My Scholarship entry - A local encounter that changed my life
WORLDWIDE | Monday, 23 April 2012 | Views [174] | Scholarship Entry
Evening, and the city stirs from its afternoon slumber. Chairs and chess sets are moved into place, dogs trot out of cool hibernation, and I’m hungry. The woman presiding over my hired room wrote an address on a scrap of paper, rubbed her belly, pointed to the scrawl with furious insistence. I know where to go.
The old town is twists of alley and clothes line and the occasional dead end alive with children hopscotching. The sun melts over the turret-tops and catches the city walls as it goes. I touch them on my way, tracing the pockmarks left by old bullets. Shadows are patching them up, and by the time darkness falls, they’ll be healed to bruises.
He greets everybody at his door with a handquake and a shot of slivovitz. The place couldn’t be called a restaurant: diners teeter on stools and arm chairs as if at a family feast, and trinkets decorate each table. War helmets, snow globes.
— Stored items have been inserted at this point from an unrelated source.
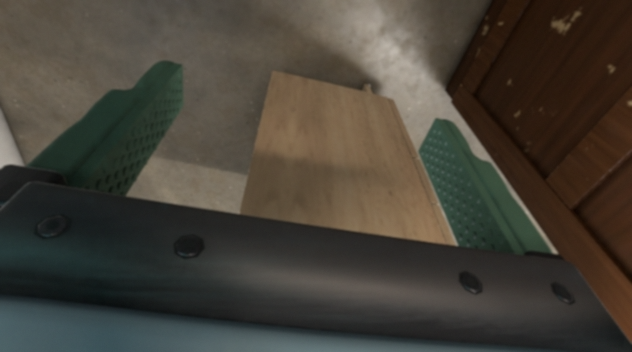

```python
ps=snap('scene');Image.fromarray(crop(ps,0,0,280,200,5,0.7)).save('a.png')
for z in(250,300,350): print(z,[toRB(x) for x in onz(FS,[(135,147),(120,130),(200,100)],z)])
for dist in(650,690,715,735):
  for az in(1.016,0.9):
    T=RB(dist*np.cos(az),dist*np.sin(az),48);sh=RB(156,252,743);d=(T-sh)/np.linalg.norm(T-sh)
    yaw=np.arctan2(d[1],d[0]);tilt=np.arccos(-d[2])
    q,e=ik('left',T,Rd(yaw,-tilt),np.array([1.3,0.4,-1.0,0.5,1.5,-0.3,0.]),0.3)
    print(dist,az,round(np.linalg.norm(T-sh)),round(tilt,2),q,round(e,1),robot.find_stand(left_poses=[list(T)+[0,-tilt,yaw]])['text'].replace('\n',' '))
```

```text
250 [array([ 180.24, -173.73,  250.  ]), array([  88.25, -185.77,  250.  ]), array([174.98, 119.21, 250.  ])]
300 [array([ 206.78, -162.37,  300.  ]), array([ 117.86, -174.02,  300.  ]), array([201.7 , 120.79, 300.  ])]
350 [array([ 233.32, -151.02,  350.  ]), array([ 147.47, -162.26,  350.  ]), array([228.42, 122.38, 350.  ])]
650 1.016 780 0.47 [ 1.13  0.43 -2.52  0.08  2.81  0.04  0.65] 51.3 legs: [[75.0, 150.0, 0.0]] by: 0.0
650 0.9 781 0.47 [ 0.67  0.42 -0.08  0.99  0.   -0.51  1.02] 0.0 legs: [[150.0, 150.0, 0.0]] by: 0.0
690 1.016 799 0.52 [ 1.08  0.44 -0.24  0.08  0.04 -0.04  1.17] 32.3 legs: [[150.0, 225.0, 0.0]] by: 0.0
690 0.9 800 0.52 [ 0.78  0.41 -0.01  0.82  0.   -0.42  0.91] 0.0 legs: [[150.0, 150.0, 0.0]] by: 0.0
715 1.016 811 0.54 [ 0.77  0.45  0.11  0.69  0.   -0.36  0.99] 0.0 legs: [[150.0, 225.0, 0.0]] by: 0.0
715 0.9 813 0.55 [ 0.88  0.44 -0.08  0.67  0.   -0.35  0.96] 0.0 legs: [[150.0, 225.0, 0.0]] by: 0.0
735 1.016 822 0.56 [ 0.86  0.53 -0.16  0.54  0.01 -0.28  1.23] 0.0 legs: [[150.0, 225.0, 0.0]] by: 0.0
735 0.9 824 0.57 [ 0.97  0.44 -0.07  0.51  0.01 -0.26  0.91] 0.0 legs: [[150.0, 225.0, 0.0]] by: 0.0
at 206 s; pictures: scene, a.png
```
Dead relatives peer disinterested from their frames as burek passes them by.
I try to sit but he shakes his head, beckons me towards a curtain at the back of the room. The terrace reveals the bridge that cuts the city in half, a second moon suspended in the darkness. His index and middle fingers mime a man, running and diving from the table’s edge. The city’s men jump from Stari Most once a year, 79 feet to the hard aqua below. I wince and he laughs, flexes fingers that have broken the river surface many times. “It is not so bad. When –” He pauses, becomes serious.
He lifts the bottom of his shirt to reveal two scars, puckered lumps of flesh pouting from his ribcage. The fingers that depicted the diving man join to form a gun, thumb cocked, pointing at my heart.
Cevapi breaks the stand-off. The chef plonks down delicate folds of pita, crackling beef soothed by sour cream. My host places his hand upon my shoulder – just a hand. “Hvala.” A word I know. He smiles, then, and deep trenches spread from his eyes, and I know that it is this smile that I will remember, and do still.